The 3-0 locked cruciate 4-strand repair demonstrated a significant increase in N-cycles to failure when compared with either of the other two suture repairs (P=.018). The cruciate repair exhibited increased resistance to 1-mm gap (16,200 cycles) compared with the Kessler (7200 cycles) or the Teno Fix (6000 cycles) (P=.003). Differential Variable Reluctance Transducer analysis demonstrated less displacement of the cruciate repair at 35 N and 45 N load steps when compared with the two other repairs (P<.01).

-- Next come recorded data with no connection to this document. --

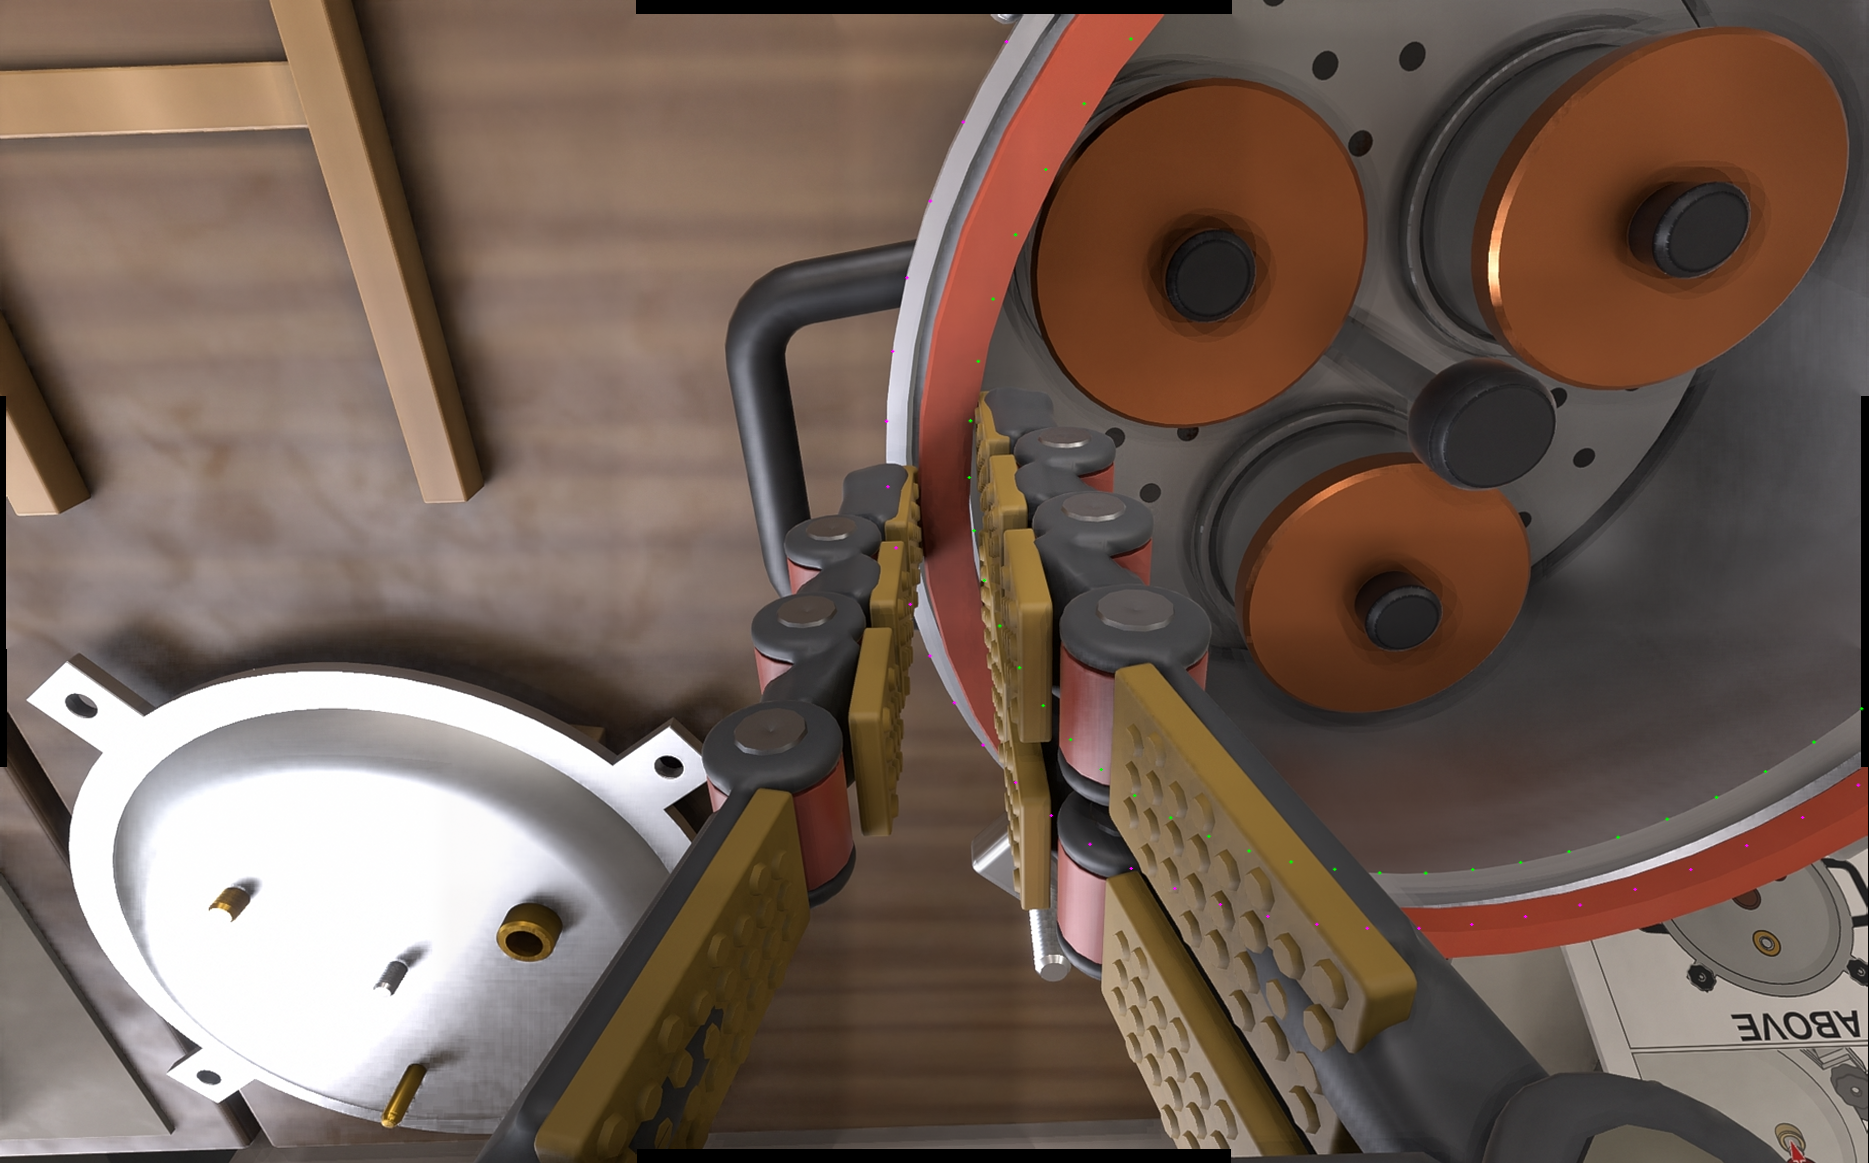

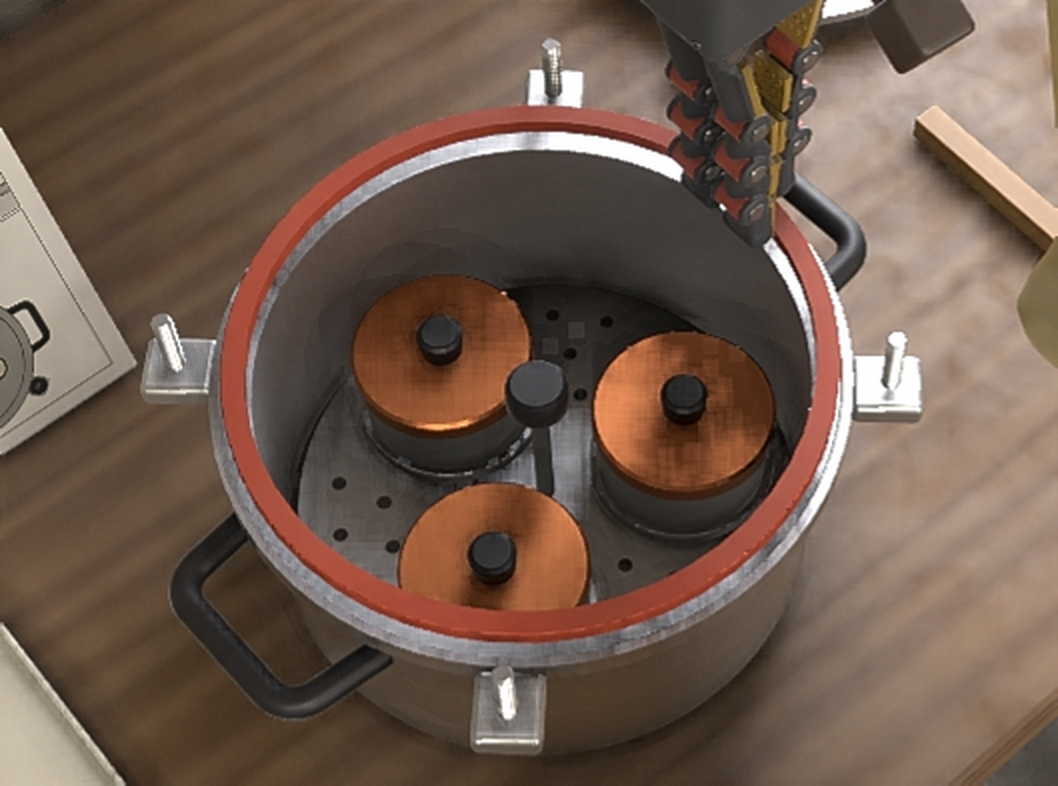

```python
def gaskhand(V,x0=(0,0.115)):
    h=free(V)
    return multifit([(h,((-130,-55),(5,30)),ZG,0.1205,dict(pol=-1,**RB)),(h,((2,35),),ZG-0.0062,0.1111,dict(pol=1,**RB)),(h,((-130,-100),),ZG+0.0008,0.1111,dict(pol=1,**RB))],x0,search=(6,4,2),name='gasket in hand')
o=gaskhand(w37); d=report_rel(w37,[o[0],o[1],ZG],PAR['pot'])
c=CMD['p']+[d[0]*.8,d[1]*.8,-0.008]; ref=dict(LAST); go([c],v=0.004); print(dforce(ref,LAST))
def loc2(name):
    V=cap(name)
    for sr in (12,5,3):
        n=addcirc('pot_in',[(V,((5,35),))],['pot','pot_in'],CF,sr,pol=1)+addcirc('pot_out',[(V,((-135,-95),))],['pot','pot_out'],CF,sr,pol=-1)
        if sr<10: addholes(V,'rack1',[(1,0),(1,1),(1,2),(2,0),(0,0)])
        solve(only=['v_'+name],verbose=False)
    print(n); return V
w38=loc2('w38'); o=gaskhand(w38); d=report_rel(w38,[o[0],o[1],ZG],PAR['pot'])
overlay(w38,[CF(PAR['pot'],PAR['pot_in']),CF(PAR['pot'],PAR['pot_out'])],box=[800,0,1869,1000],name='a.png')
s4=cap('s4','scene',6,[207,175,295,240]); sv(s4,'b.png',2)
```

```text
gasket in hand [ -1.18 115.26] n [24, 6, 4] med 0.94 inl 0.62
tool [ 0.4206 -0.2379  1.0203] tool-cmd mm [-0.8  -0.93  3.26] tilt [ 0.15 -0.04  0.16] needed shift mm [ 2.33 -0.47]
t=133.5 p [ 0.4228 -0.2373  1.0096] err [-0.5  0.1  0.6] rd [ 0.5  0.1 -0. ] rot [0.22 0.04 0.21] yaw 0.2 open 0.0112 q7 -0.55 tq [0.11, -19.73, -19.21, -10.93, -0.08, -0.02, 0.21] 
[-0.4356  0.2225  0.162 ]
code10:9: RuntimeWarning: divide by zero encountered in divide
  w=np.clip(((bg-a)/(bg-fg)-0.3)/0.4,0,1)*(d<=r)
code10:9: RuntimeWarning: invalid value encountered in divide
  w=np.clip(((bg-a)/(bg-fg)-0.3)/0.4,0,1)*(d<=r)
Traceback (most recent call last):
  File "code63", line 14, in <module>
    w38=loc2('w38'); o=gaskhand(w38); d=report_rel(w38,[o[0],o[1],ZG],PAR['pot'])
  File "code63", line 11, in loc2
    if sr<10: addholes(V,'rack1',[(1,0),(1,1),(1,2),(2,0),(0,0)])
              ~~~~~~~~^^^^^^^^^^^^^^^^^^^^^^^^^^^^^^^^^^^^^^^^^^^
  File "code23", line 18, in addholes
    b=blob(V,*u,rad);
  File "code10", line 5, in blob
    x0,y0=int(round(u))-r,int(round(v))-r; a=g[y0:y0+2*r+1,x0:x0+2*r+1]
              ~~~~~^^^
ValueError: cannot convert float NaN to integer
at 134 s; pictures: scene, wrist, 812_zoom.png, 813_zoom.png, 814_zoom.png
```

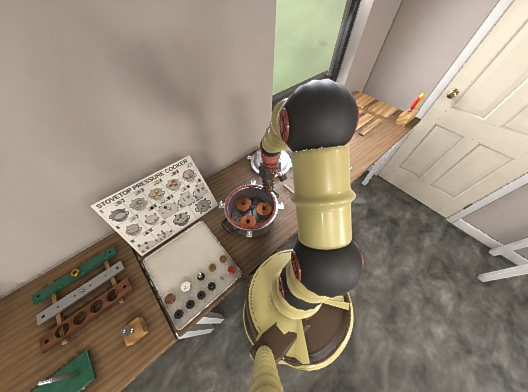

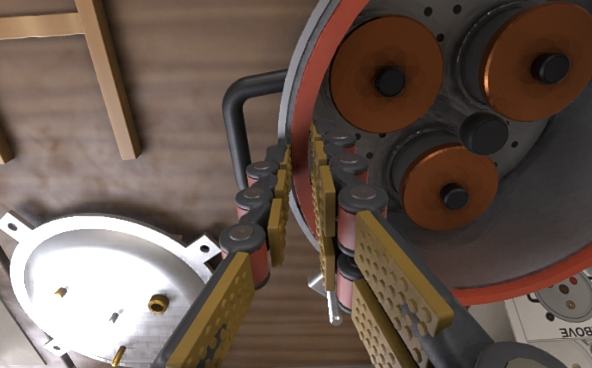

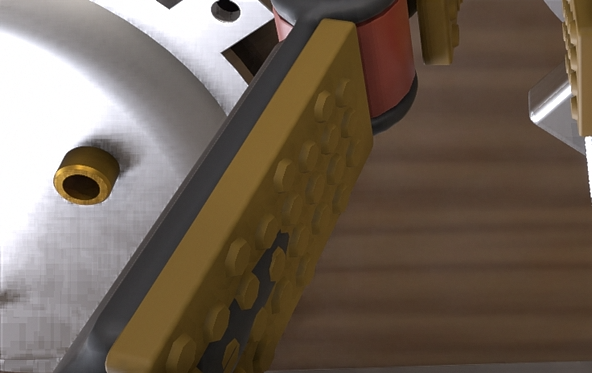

Inadequate initial repair strength leads to separation of flexor tendon repairs under the stress of cyclic loading, thus increasing the chance for failure. The Teno Fix implant previously demonstrated promising laboratory and clinical results in range of motion and decreased rupture rates, and may lead to improvements over conventional suture techniques. In this high force cyclical loading protocol, however, neither the Teno Fix nor the Kessler repair conferred mechanical advantages over a 3-0 locked cruciate 4-strand suture repair. The cyclic forces in this testing protocol exceed load demands of unresisted active motion protocols, but the information provided by protocol establishes safe boundaries for active motion rehabilitation of the Teno Fix device.